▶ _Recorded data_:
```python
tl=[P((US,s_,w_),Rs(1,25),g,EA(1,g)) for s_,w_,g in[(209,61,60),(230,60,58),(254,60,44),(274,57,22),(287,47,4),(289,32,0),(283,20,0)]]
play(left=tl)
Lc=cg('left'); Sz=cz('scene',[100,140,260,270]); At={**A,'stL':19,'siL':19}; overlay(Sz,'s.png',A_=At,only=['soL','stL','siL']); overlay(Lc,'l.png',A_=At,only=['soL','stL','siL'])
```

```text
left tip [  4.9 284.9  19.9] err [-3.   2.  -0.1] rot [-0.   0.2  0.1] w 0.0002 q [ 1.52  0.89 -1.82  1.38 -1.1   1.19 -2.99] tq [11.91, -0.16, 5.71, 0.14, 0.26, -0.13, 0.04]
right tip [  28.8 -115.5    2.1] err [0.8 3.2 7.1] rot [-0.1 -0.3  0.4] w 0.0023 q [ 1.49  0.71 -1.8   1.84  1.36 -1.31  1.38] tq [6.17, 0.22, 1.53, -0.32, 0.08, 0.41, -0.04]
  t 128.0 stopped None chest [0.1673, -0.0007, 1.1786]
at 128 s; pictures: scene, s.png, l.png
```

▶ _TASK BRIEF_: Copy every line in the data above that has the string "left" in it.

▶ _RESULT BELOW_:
play(left=tl)
Lc=cg('left'); Sz=cz('scene',[100,140,260,270]); At={**A,'stL':19,'siL':19}; overlay(Sz,'s.png',A_=At,only=['soL','stL','siL']); overlay(Lc,'l.png',A_=At,only=['soL','stL','siL'])
left tip [  4.9 284.9  19.9] err [-3.   2.  -0.1] rot [-0.   0.2  0.1] w 0.0002 q [ 1.52  0.89 -1.82  1.38 -1.1   1.19 -2.99] tq [11.91, -0.16, 5.71, 0.14, 0.26, -0.13, 0.04]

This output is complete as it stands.